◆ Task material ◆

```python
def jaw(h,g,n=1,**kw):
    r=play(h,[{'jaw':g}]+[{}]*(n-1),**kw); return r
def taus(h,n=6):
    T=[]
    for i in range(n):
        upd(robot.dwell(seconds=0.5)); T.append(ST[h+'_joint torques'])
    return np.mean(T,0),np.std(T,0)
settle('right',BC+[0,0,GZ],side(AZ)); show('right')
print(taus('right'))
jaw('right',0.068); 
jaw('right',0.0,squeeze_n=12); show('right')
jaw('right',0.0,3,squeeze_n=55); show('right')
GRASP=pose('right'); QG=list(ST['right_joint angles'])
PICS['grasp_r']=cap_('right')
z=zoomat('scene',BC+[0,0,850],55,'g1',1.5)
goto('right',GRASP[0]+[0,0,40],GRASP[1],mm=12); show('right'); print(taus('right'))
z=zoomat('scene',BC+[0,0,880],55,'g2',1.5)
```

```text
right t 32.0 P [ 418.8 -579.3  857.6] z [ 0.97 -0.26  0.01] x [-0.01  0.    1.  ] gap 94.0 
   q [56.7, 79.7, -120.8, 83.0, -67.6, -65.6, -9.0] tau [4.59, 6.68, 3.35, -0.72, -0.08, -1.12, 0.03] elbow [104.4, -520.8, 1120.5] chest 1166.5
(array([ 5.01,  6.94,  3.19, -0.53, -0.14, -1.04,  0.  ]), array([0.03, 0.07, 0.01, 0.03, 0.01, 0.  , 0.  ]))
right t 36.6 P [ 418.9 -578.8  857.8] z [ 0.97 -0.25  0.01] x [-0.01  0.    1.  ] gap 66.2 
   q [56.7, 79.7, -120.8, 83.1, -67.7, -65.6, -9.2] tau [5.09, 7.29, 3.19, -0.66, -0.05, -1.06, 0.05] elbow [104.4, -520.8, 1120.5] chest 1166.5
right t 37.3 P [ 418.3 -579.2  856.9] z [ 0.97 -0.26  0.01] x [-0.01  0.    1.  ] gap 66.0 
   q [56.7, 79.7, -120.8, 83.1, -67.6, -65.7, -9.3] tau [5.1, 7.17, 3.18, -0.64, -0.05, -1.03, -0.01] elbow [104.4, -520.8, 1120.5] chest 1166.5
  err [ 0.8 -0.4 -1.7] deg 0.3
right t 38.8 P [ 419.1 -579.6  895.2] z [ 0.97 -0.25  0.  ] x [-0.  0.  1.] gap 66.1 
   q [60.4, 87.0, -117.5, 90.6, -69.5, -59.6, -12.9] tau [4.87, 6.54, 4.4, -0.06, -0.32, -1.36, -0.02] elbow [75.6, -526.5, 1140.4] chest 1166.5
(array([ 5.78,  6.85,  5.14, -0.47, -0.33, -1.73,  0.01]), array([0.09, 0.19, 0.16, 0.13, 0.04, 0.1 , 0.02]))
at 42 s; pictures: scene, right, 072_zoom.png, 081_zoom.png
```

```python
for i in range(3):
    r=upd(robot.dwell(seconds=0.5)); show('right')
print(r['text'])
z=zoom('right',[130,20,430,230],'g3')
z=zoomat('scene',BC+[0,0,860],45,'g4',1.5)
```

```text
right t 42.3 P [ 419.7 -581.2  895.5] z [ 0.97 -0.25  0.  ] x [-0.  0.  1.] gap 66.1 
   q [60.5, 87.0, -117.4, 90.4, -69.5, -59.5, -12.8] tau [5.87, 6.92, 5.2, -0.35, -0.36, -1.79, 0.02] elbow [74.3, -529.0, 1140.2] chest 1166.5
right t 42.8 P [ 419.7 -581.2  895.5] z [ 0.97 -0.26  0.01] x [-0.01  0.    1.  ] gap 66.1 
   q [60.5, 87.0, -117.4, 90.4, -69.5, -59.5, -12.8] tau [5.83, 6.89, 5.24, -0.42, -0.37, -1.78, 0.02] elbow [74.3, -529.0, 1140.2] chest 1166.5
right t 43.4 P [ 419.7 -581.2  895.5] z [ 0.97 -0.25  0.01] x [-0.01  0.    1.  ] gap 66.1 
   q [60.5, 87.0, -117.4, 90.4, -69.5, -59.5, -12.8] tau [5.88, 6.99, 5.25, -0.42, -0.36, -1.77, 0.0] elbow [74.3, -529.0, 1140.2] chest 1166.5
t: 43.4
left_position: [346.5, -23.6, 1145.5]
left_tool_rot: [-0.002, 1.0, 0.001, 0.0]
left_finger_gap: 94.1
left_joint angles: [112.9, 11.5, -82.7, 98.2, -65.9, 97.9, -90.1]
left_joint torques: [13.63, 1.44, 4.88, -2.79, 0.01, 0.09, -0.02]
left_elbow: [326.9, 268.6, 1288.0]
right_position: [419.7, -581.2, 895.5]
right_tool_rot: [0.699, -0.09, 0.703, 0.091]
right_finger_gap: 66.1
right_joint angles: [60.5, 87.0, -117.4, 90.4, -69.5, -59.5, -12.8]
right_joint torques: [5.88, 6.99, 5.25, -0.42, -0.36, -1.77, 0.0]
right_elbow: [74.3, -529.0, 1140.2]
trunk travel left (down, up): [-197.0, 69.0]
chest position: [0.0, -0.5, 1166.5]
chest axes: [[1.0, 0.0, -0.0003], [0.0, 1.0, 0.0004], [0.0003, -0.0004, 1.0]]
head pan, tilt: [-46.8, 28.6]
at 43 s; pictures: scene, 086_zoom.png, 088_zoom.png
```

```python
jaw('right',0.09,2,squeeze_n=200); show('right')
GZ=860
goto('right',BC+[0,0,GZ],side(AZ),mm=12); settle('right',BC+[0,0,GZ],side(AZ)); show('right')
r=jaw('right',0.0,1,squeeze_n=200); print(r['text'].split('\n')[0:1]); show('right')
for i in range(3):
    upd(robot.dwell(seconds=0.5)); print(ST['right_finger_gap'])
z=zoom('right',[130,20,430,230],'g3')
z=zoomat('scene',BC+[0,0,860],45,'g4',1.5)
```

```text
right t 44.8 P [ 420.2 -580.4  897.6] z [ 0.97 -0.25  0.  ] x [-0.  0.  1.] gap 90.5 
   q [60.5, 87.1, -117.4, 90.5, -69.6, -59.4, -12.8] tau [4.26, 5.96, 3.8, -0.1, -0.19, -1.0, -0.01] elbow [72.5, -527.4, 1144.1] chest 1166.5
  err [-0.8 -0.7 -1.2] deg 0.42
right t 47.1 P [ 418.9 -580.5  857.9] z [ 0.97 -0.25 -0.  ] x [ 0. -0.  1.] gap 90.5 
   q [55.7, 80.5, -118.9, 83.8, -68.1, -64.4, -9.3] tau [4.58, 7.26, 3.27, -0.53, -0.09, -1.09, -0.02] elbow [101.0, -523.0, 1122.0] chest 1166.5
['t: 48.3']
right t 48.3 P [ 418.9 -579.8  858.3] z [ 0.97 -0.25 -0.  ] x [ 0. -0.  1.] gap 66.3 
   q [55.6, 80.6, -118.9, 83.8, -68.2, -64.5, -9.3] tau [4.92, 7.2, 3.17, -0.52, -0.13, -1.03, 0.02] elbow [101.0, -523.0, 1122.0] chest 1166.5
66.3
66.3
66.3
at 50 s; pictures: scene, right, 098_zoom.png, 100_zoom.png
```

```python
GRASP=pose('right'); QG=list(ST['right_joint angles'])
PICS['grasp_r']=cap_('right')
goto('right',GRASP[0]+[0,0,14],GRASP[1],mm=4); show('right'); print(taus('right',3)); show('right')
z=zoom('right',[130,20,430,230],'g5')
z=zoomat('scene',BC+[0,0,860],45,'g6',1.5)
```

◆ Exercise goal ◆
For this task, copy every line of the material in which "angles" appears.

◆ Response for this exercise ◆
GRASP=pose('right'); QG=list(ST['right_joint angles'])
left_joint angles: [112.9, 11.5, -82.7, 98.2, -65.9, 97.9, -90.1]
right_joint angles: [60.5, 87.0, -117.4, 90.4, -69.5, -59.5, -12.8]
GRASP=pose('right'); QG=list(ST['right_joint angles'])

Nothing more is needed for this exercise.